Last updated: Mon 6 Apr 2015, 1:17 PM

IT’S A COMPLIMENT sans par when a market is flooded with replicas of your designs much before your brand actually makes its way there.

But then that, says Shamoon Sultan as he hits Dubai with his brainchild Khaadi, is a problem he shares with the likes of Dolce and Gabbana!

However, even the considerably cheaper, machine-made imitations of his work available in the Gulf did not bring the designer charging into the region with his premium, hand-woven originals.

Instead, Shamoon was keen on perfecting his home base in Karachi - 12 years after its launch the four-story factory houses over 700 handlooms and weavers.

Now, as he launches Khaadi in a snazzy outlet in Dubai Festival City, with a collection personifying edgy cultural blends, City Times rings the designer up for a chat.

What finally brings Khaadi to Dubai?

After exploring our home turf for over a decade and establishing ourselves, it was the logical thing to do - test waters abroad. And what better market than Dubai, where you cater to people from all over the globe with diverse tastes and styles.

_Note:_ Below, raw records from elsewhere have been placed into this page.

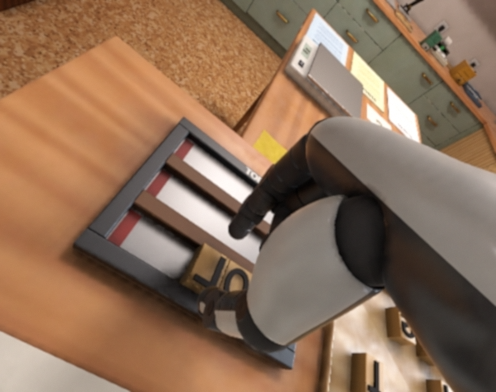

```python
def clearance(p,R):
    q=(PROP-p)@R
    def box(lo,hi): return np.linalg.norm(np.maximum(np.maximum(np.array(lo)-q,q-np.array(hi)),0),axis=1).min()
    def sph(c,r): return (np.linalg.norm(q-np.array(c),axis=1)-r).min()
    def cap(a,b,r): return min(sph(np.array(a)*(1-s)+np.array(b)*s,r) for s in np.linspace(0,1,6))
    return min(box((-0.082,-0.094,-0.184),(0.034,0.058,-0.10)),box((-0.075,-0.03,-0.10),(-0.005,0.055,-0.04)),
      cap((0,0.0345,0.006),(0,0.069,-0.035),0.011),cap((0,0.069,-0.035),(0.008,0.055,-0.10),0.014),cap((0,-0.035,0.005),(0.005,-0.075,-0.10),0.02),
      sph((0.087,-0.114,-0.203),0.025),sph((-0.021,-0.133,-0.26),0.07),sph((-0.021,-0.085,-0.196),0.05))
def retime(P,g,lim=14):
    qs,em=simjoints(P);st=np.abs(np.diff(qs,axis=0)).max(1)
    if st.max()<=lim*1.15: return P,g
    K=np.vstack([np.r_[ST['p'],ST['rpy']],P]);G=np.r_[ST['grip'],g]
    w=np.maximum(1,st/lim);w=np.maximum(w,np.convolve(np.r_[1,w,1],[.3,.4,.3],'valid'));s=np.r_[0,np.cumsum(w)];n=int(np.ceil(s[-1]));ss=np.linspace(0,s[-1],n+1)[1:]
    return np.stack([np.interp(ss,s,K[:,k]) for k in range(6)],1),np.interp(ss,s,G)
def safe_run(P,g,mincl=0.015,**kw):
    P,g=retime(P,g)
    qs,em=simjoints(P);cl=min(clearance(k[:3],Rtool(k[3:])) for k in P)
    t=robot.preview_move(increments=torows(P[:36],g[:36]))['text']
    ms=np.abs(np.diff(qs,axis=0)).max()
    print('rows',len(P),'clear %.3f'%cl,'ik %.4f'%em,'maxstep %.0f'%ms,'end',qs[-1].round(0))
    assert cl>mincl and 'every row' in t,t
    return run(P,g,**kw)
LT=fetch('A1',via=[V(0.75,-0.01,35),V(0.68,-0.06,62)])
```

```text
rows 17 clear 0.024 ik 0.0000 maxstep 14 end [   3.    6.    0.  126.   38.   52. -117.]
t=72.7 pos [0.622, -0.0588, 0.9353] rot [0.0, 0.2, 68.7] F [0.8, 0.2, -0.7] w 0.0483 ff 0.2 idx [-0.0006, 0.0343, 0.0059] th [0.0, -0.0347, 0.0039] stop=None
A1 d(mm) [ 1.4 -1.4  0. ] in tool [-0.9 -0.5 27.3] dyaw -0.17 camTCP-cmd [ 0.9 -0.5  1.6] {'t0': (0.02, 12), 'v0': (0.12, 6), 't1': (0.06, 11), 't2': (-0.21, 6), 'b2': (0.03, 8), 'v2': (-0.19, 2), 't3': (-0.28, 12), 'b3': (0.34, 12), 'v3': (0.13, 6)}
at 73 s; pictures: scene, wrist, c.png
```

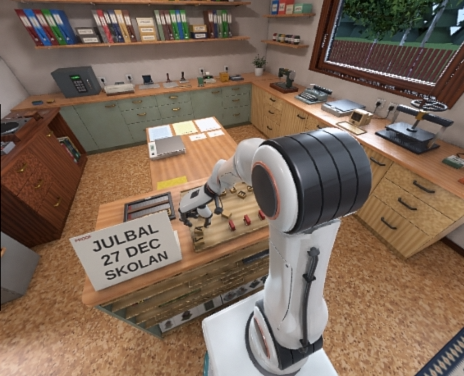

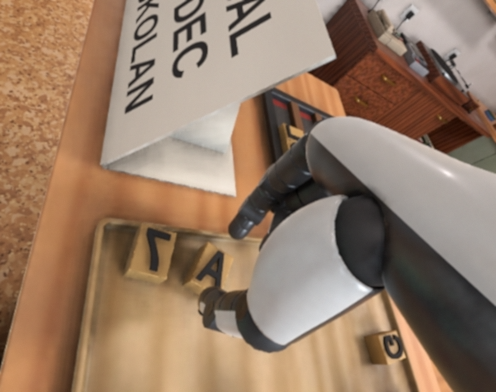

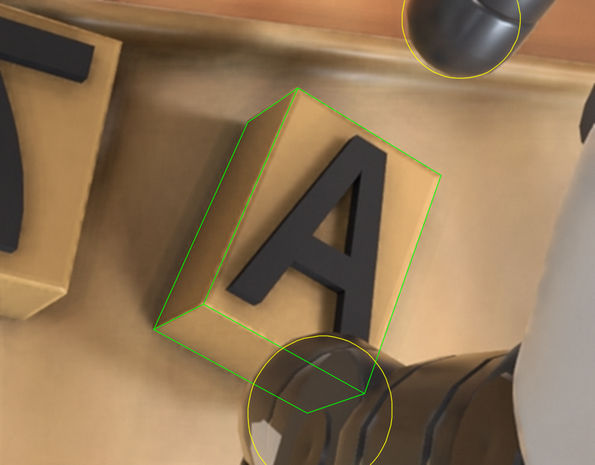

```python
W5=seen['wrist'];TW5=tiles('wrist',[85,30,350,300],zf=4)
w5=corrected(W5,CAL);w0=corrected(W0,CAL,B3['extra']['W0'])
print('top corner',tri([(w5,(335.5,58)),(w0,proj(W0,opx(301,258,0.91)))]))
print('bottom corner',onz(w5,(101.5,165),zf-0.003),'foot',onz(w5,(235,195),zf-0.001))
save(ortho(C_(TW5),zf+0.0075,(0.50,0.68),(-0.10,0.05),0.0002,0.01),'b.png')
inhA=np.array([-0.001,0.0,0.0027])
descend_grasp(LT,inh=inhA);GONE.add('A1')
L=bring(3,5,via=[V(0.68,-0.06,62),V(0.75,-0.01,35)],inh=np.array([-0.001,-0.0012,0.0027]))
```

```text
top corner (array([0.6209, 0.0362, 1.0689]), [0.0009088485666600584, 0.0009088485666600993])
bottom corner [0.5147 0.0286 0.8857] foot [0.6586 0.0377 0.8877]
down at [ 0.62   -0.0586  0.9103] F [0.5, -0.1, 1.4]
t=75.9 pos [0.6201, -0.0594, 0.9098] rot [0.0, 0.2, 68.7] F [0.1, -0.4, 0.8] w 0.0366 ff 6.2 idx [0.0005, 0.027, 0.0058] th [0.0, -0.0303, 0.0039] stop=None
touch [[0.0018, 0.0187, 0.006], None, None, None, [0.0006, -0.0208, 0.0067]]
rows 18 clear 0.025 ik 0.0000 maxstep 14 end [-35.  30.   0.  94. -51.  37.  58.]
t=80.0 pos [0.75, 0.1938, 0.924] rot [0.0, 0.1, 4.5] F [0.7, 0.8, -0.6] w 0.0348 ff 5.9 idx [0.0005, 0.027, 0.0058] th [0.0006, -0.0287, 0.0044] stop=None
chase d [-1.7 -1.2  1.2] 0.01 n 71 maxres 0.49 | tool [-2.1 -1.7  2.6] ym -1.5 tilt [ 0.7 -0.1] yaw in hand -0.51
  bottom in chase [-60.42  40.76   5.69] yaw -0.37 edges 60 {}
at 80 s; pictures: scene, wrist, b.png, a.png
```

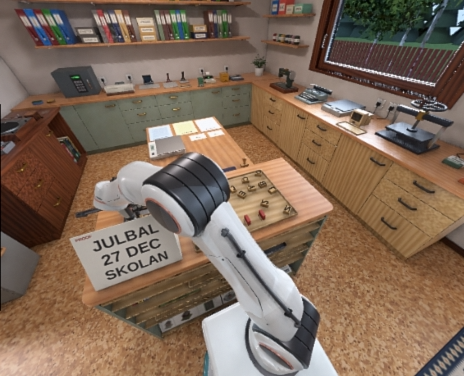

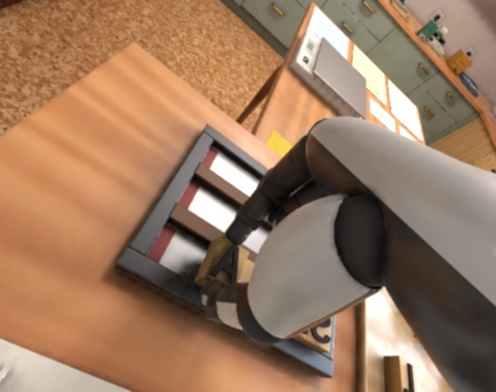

So who represents your quintessential client?

Definitely independent, self-aware and confident women between the ages of 20 and 40.

And what sort of attire does Khaadi stock?

We have a large variety - from traditional Eastern attire to a modern Western silhouette. In Dubai we have the prêt line, which is predominantly Western. Along with that we have accessorises such as bags and jewellery.

But the most unique feature of the brand is undoubtedly the hand-woven fabric?

Yes, and that’s what it’s been since our inception. It all started with very basic fabrics and colours. But with time, our clothing has a completely different look and feel to it. With the help of indigenous and modern applied design techniques we are also offering the value-added feature of enhanced aesthetics.

Why use hand-woven fabric over machine-made?

The idea came to me when I was doing my thesis in college. It was never about prefering one type over the other. Rather, the core idea was the revival of a craft that was dying. With that in mind, we started developing fabrics that were designed to cater to modern needs.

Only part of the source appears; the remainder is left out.